E-ISBN: 978-85-8122-584-5

Outros escritos traz ao público diversos escritos inéditos de Clarice Lispector. Mas, desta vez, eles não se encontram assinados pela escritora consagrada, mas pela escritora iniciante, pela jornalista, pela estudante de direito, pela colunista feminina, pela dramaturga, pela mãe, pela conferencista e ensaísta Clarice Lispector.

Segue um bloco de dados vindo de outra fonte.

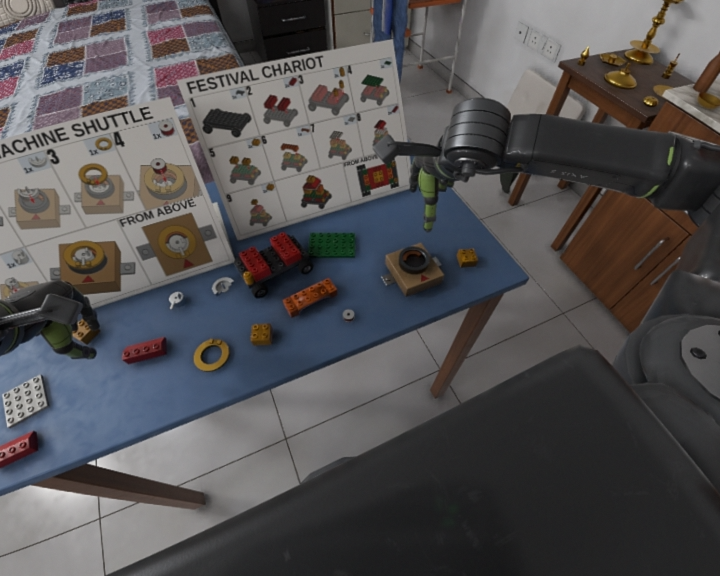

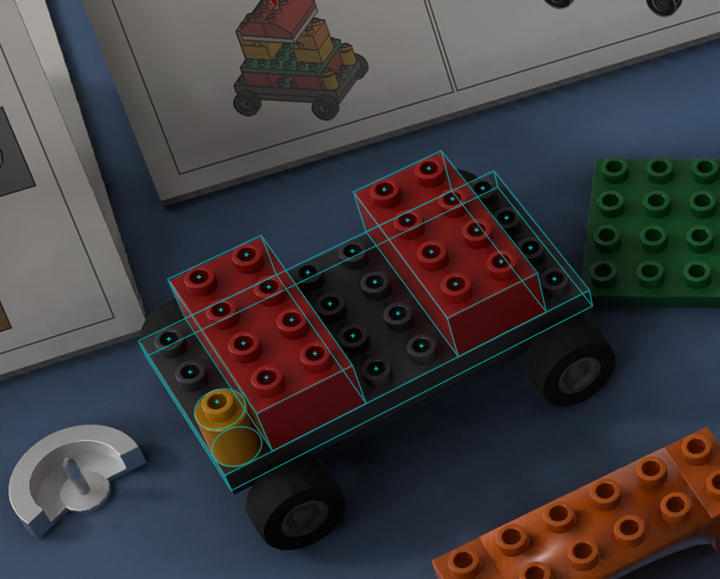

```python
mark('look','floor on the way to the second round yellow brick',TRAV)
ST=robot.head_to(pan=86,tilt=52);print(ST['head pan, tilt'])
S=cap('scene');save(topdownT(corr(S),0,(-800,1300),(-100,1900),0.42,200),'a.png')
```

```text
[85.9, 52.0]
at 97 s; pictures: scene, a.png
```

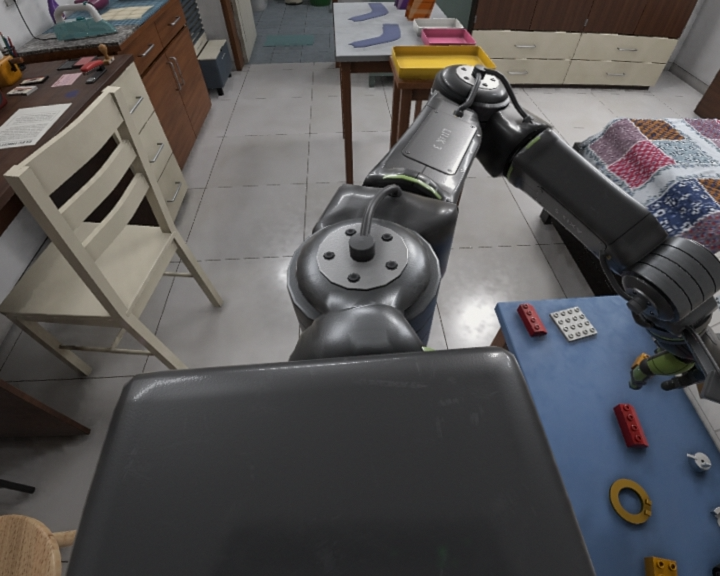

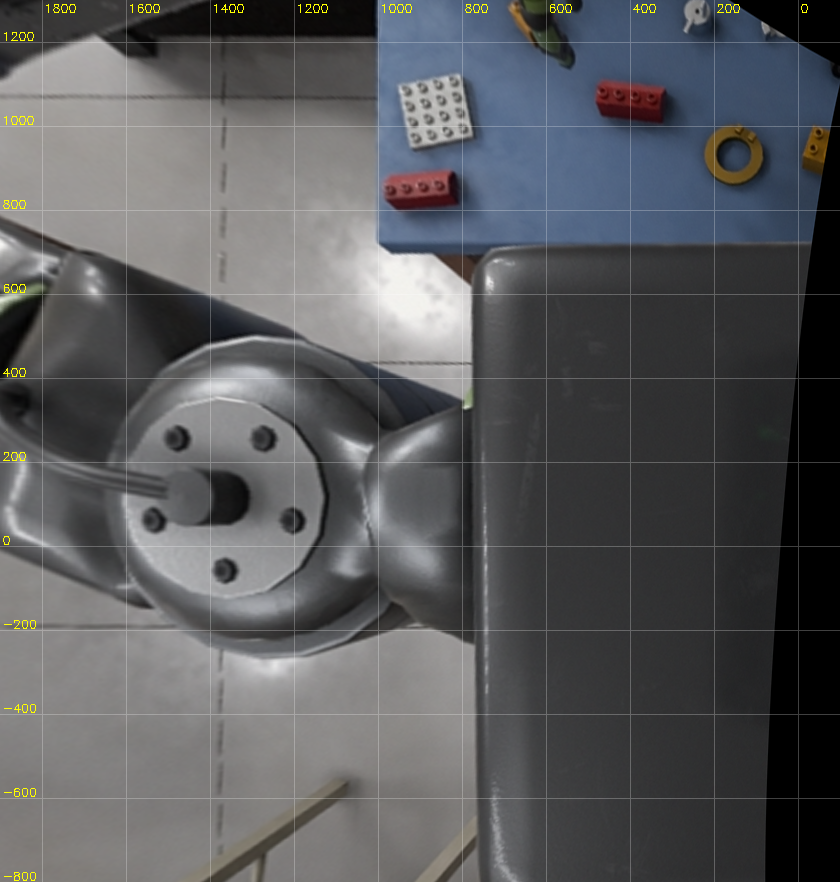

Clarice Lispector sempre reconheceu o fragmento, a anotação dispersa, o ‘fundo de gaveta’ como parte essencial e indissociável de sua produção literária. Era a partir de seus apontamentos, num primeiro momento desconexos, que ela costumava extrair posteriormente uma unidade, transformando-os numa obra pronta e acabada. Organizado por Lícia Manzo e Teresa Montero, Outros escritos obedece esse mesmo critério ao agrupar cada uma dessas ‘clarices’ dispersas e fragmentadas, e observar uma unidade conectando-as umas às outras. Cada escrito de Clarice parece marcado pelo mesmo olhar sensível, singular e feroz da mulher e criadora que, tantas vezes sozinha, caminhou à frente de seu tempo.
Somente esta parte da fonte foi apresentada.